The idea of a general intelligence remains popular, no doubt in part because our everyday experiences lead most of us to conclude that we can tell whether the people we interact with are, in general, smart or not. It rarely occurs to us that some of the people we might dismiss as dim are in fact still suffering the effects of inappropriate teaching methods from their early years. They may have been so deeply traumatized or isolated by teachers — or even parents — insufficiently concerned about their emotional well-being that their intellectual capabilities, along with their inherent human curiosity, became stunted.
An increasing number of educators and researchers share the view that schools at all levels must pay closer attention to students' emotional development. Their concerns go beyond efforts to boost self-esteem. In a sense, they are talking about the survival skills needed to participate effectively as citizens in a democracy: "All adolescents have basic human needs that must be met if they are to grow up into decent, caring, informed citizens."
A number of researchers have also created alternative ways to conceptualize and measure intelligence — and it should be noted that not all models of intelligence contradict one another; many can in fact be used in tandem.
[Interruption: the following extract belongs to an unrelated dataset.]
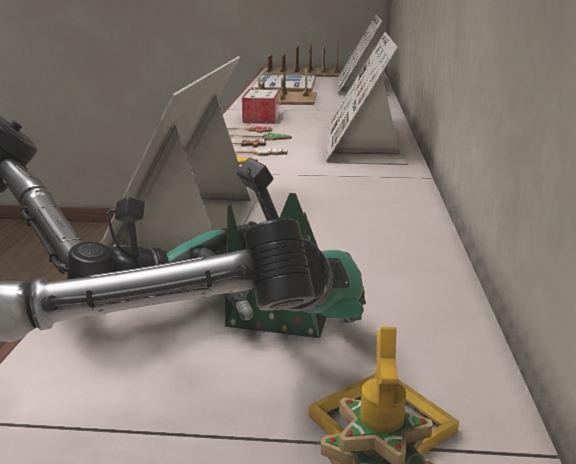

These alternative models also carry within them implications for how best to teach children.
The following widely accepted definition captures the core concept of emotional intelligence:
Emotional intelligence (EI) is sometimes referred to as emotional quotient or emotional literacy. Individuals with emotional intelligence are able to relate to others with compassion and empathy, have well-developed social skills, and use this emotional awareness to direct their actions and behavior. The term was coined in 1990 by psychologists John Mayer and Peter Salovey. In 1995, psychologist and journalist Daniel Goleman published the highly successful Emotional Intelligence, which built on Mayer and Salovey's work and popularized the EI concept.
Mayer and Salovey argued that there are four distinct factors that compose each individual's emotional intelligence:
First, the ability to identify emotions — both those one is feeling oneself and the probable emotions of those around one. Second, the ability to use one's emotions to assist in thinking through a situation and in making appropriate decisions about how to act. Third, the ability to understand one's own emotions, and later the emotions of others — and especially to understand how one emotion tends to lead to another. For example, the relief at finding that a loved one who was feared missing is indeed safe quite often transmutes very quickly into annoyance or anger that the person caused such fright. As adults we understand this complex emotional switch, but it is something we had to learn as children. Fourth, the ability to manage and control our own emotions, and to know how to deal with the emotions of others.
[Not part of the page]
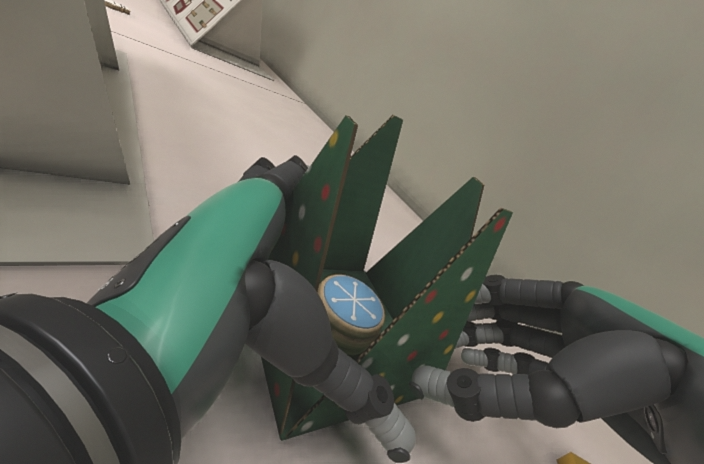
One reason that many teachers and parents may not be overly concerned with teaching children social and emotional skills is the belief that such skills are "natural" — something all humans will acquire proficiency in, just as all non-disabled humans learn to walk. Certainly making friends seems in some senses more "natural" than calculus, but humans can do both because of the ways evolution has shaped our brains, and both improve significantly with practice.
Moreover — and this is the central point of this paper — helping children acquire emotional competence not only allows them to learn other subjects more quickly, because they possess the confidence and sense of well-being needed to attempt and master new skills, but developing emotional and social skills also has neurological ramifications that make it biologically easier for children to learn mathematics, language arts, and science.
Goleman notes that research shows children can learn to be emotionally competent. Perhaps most importantly, the timeline for developing the "neural architecture" that helps children handle emotional impulses is comparatively long: the areas of the brain involved in these decisions develop throughout childhood and early adolescence, giving schools a wide window of opportunity.